NOTE: It is likely any post‐capping mechanism may not be sufficient to allow for transport of in‐house prepared citrate blood collection tubes via a pneumatic tube systems (PTS). If PTS is being considered, evaluating this transport mechanism prior to using is strongly recommended (e.g. sending the tube type containing water up the fill line, cap the tube, then send) although this trial assessment may not guarantee future blood transports and we would suggest manual transporting of blood samples when using vacuum‐less, locally prepared citrate blood collection tubes.
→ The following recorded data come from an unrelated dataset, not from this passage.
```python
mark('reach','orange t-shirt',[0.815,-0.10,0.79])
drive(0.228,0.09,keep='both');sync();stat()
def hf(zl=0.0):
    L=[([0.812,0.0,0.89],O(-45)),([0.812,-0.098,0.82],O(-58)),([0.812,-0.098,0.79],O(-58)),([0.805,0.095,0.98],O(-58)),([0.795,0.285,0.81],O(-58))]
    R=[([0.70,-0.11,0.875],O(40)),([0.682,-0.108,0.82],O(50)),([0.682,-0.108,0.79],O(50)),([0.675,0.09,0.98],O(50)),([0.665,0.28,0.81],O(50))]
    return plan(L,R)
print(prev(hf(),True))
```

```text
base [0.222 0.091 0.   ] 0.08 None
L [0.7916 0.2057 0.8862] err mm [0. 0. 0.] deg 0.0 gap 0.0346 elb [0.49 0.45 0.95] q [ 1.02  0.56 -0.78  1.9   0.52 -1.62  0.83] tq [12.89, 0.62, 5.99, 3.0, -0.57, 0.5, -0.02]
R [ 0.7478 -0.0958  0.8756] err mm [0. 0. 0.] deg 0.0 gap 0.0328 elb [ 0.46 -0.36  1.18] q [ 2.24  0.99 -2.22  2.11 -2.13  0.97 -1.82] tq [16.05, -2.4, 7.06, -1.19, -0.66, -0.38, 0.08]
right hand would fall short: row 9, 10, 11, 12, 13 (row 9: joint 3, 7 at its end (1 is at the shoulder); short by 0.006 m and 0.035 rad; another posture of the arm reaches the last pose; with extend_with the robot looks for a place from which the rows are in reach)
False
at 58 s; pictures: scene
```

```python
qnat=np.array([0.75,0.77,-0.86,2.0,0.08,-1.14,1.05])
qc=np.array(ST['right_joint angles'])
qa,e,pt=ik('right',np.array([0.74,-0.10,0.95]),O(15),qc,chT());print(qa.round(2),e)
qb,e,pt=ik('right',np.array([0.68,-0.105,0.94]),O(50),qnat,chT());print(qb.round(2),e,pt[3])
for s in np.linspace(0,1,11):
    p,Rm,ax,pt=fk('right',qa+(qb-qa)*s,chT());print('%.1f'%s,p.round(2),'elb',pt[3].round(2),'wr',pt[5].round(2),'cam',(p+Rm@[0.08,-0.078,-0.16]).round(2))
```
The stability of the blood sample using locally prepared citrate collection tubes should be equivalent to existing recommendations. ¹⁸

1.3. Recommendation #3

Statistical acceptability for citrate tube verification of performance. There are numerous statistical evaluations to determine equivalence including regression, paired t‐test, analysis of variance or others. Limits of bias acceptability may be regionally regulated but fall within 5–15% difference between comparator or predicate and new method or assay. In the end, ‘clinical significance’ is more useful measurement but can be more challenging to define and clinical significance is more likely predicated on local patient population and test utilization and thus requires approval by designated authority in the clinical laboratory. Clinical or statistically significant differences may require reassessment of the reference interval, including the geometric mean of normal used for accurate INR calculation.

1.4. Recommendation #4

Training of nursing staff and phlebotomists as to the appropriate fill volume for the tube type(s) validated and approved by the system should be performed. The proportion of the tube filling and appropriate fill volume indicator may vary by manufacturer. For lab‐created sodium citrate tubes or pre‐loaded sodium citrate syringes, a standardized permanent mark indicating the fill volume is recommended. Especially in a system using more than one specimen tube type, education in the form of didactics or visual/job aids should be provided to the individuals drawing the sample and documented in the laboratory system.

1.5. Recommendation #5

Citrate blood samples may originate from sources outside the laboratory, such as clinics, doctor offices, and satellite phlebotomy stations which may not be readily aware of FDA or CAP notifications of citrate blood collection tube shortages. As such, reference laboratories should notify their clients of likely citrate tube shortages, the impact they may experience as well as precautions when seeking alternative sources from online retailers. Results obtained from samples collected and sent to reference laboratories using alternative, non‐regulatory approved 3.2% sodium citrate blood collection tubes should be interpreted with caution and unexpected results be repeated after resolution of tube shortage.

2. CONCLUSION

The local validation of new blood collection tubes is a necessary part of assuring quality testing in the clinical laboratory. The recent citrate blood collection tube shortage presented significant challenges due to the acute nature of the shortage with the concomitant increased usage during the COVID pandemic. Any change in citrate blood collection tube source, whether it be commercial or local preparations, require due laboratory diligence to assess for equivalence to existing platform prior to the transition of any new blood collection tube platform. This can be particularly challenging for laboratories that receive samples from multiple entities for centralized testing, such as specialty hemostasis and reference laboratories. Notification and edification of primary stakeholders (clinical, phlebotomy and laboratory staff) about blood collection tube changes may be required prior to implementation. We are cognizant the recent shortage of blood collection tubes is fluidic and additional guidance for addressing these emergent situations may continue to evolve.

CONFLICT OF INTEREST

Authors state no conflicts of interest.

ACKNOWLEDGEMENTS

Each author contributed to the writing, reviewing, revision and acceptance of the manuscript.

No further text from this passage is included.